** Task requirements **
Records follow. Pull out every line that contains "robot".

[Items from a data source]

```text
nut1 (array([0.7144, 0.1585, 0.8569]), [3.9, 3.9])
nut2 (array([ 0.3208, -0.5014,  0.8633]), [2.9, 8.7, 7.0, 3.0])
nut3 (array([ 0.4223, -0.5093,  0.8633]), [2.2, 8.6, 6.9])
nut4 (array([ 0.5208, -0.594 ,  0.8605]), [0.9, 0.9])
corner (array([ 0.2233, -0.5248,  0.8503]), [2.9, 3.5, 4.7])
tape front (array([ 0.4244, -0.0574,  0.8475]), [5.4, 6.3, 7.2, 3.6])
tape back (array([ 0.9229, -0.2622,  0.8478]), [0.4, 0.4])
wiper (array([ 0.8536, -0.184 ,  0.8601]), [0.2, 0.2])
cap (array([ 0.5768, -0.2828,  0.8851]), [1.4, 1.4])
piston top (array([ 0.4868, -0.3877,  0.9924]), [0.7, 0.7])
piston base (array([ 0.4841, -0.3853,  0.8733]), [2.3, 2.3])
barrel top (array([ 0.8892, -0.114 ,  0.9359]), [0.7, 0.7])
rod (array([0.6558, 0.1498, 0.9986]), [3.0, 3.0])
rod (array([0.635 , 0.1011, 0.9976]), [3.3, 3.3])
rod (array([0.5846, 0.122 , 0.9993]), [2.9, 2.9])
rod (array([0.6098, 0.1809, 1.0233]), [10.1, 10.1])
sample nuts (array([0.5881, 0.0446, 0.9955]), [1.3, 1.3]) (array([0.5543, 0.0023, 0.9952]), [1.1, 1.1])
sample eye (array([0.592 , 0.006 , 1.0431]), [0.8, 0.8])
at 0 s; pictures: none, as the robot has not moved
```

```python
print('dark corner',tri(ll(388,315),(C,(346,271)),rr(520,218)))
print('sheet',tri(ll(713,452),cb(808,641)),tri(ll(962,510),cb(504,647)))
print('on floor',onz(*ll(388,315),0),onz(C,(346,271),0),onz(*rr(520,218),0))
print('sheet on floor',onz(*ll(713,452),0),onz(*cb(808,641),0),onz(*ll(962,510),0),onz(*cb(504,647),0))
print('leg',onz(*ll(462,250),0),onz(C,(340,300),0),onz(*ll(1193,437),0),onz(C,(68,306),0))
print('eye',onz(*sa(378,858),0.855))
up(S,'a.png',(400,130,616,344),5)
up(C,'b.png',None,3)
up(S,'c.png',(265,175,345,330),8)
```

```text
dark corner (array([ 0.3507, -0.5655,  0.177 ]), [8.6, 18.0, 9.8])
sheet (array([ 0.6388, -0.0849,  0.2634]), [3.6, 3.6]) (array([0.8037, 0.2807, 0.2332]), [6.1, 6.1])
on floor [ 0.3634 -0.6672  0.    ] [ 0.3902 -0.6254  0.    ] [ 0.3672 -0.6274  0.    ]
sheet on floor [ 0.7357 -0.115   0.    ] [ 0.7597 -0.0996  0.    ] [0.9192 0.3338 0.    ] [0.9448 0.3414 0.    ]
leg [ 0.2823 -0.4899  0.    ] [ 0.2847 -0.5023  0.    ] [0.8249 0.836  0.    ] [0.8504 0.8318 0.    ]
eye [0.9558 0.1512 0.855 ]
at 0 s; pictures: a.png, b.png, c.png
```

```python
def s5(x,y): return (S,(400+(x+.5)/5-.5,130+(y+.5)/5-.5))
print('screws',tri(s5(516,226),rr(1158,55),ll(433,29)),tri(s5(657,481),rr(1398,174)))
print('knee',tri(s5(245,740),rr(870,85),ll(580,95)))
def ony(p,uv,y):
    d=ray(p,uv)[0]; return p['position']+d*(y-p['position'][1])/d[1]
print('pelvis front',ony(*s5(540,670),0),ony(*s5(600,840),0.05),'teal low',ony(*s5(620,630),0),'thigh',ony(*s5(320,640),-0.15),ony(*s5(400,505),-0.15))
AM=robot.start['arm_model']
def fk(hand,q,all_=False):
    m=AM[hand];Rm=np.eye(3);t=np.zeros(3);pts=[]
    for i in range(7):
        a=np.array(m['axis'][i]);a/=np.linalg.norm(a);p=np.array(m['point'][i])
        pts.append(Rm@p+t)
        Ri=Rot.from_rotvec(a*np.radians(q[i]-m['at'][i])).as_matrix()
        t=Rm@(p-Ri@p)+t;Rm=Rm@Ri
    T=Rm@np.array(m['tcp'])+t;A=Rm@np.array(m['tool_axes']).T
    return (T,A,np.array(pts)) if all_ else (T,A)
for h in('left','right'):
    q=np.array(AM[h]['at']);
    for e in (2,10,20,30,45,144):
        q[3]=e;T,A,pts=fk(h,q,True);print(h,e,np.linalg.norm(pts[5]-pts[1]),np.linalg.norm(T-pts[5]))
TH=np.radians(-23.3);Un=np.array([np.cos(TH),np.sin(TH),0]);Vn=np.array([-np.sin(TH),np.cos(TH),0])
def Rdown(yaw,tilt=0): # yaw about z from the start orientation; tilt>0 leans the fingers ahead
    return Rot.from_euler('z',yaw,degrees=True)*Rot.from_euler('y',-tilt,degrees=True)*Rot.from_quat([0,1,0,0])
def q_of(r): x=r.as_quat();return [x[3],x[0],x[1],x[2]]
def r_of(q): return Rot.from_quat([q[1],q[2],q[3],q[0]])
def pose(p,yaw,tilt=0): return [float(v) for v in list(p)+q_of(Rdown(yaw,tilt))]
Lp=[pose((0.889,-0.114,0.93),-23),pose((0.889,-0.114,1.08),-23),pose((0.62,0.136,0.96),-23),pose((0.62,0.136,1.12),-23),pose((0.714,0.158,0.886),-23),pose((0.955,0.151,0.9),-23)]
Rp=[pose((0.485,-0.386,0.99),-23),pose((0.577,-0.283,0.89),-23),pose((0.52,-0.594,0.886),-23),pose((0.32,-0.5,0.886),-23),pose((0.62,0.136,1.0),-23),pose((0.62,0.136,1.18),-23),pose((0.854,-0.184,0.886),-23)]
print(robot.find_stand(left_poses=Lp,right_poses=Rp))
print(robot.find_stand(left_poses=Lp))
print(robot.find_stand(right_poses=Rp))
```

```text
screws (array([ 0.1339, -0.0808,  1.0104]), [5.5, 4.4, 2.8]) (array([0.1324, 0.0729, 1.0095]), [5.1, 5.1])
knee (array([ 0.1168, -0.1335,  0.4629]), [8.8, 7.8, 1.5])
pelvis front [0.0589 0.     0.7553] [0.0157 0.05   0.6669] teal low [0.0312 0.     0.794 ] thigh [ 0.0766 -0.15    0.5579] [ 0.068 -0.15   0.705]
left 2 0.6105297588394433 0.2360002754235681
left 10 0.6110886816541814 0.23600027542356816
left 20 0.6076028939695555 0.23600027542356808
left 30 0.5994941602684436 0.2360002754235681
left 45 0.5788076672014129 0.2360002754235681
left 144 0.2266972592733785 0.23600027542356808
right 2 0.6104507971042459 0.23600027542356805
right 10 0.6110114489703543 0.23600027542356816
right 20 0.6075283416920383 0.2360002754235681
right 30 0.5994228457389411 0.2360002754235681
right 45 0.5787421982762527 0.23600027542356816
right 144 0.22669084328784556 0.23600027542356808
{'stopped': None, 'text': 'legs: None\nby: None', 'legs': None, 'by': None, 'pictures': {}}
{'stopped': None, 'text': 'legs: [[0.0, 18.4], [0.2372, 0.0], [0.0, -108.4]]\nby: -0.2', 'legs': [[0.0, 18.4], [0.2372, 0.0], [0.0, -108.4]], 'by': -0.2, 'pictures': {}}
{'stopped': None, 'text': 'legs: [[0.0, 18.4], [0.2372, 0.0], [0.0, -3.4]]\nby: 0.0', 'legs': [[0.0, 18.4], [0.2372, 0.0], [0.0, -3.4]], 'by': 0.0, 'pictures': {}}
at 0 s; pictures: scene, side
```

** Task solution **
at 0 s; pictures: none, as the robot has not moved
AM=robot.start['arm_model']
print(robot.find_stand(left_poses=Lp,right_poses=Rp))
print(robot.find_stand(left_poses=Lp))
print(robot.find_stand(right_poses=Rp))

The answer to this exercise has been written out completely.